Dysfunctional interactions between fibroblasts and epithelial cells contribute to the progression of chronic lung diseases, including idiopathic pulmonary fibrosis (IPF). In this study, we developed an air-liquid interface coculture model of human-derived small airway epithelial cells and lung fibroblasts to investigate intercellular dynamics during disease progression. Our findings showed that chronic epithelial damage initiates a bidirectional fibrotic cascade between the epithelium and the lung fibroblasts, exacerbating epithelial injury and the release of pro-fibrotic mediators.
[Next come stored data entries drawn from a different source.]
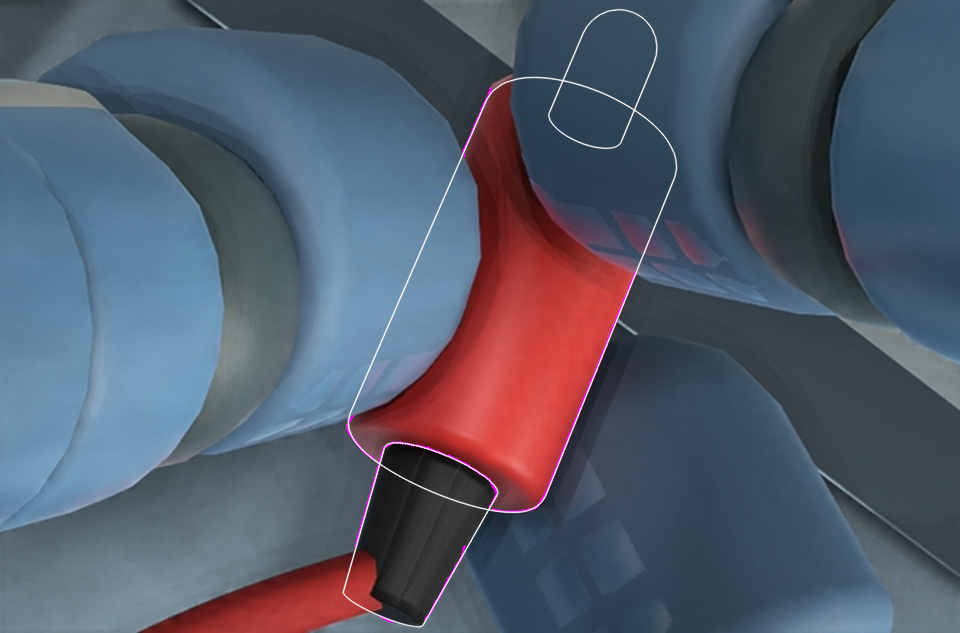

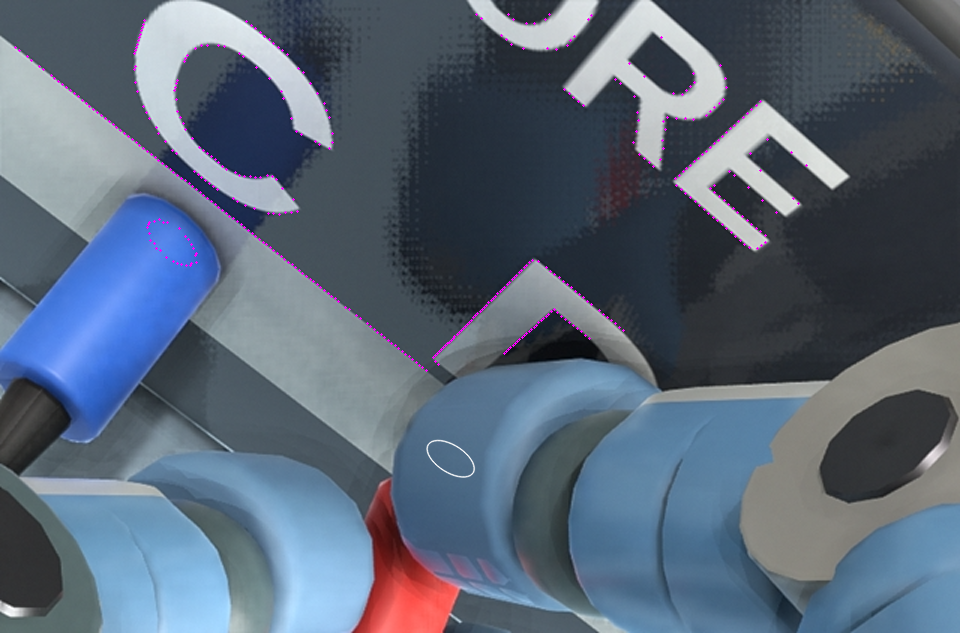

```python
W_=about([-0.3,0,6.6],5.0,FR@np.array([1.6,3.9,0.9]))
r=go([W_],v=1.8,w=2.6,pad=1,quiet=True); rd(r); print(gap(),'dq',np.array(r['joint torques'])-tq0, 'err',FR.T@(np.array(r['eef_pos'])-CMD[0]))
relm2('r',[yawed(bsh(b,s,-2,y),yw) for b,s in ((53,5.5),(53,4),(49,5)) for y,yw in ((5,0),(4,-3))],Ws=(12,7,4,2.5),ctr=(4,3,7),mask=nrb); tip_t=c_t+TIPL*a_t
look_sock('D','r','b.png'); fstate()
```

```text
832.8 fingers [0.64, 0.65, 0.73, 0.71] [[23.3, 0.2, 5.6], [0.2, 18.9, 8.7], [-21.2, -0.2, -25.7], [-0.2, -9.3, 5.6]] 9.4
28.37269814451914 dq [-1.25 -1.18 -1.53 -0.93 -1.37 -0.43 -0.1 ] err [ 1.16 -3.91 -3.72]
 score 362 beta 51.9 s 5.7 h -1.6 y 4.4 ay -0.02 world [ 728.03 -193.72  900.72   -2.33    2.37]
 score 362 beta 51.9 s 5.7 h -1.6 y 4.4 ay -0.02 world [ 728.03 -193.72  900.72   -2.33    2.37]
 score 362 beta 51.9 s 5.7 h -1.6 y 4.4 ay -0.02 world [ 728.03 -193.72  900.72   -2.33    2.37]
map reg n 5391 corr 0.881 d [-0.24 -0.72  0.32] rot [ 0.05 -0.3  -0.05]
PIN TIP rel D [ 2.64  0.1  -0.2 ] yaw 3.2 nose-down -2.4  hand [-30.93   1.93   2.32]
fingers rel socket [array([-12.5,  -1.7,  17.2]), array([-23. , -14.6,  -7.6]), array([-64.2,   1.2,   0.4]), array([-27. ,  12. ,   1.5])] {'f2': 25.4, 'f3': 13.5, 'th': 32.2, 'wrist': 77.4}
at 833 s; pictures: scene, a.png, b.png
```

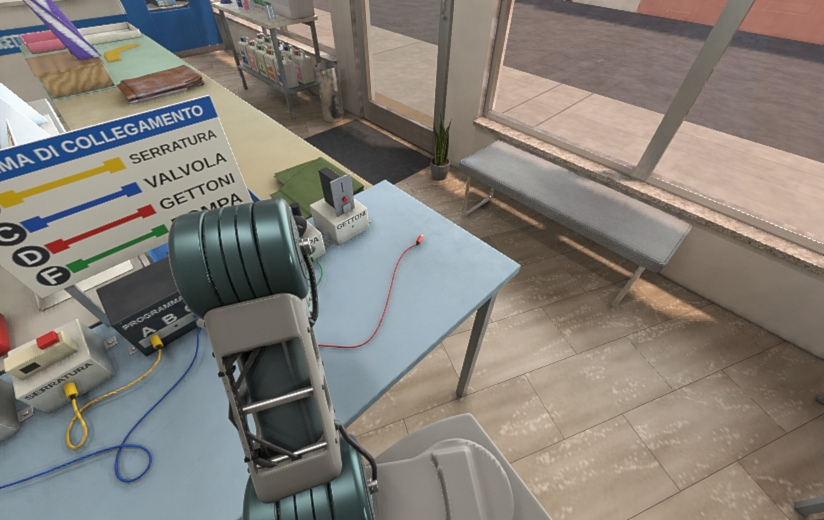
Conversely, our transcriptomic and proteomic analyses revealed that, in the context of acute epithelial injury, a protective signaling environment emerges that mitigates further damage. By delineating secreted regulators involved in these beneficial responses, we identified pentraxin 3 (PTX3) as a leading antifibrotic candidate. Supplementation with PTX3 in chronically injured epithelial cells alleviated the pro-fibrotic phenotype and preserved epithelial barrier integrity through modulation of the AKT/claudin-2 axis. These insights highlight key differences between acute and chronic lung injuries and underscore the importance of the complex interplay between epithelial cells and fibroblasts in lung injury and repair.
A dual role of fibroblast-epithelial crosstalk in acute and chronic lung injury.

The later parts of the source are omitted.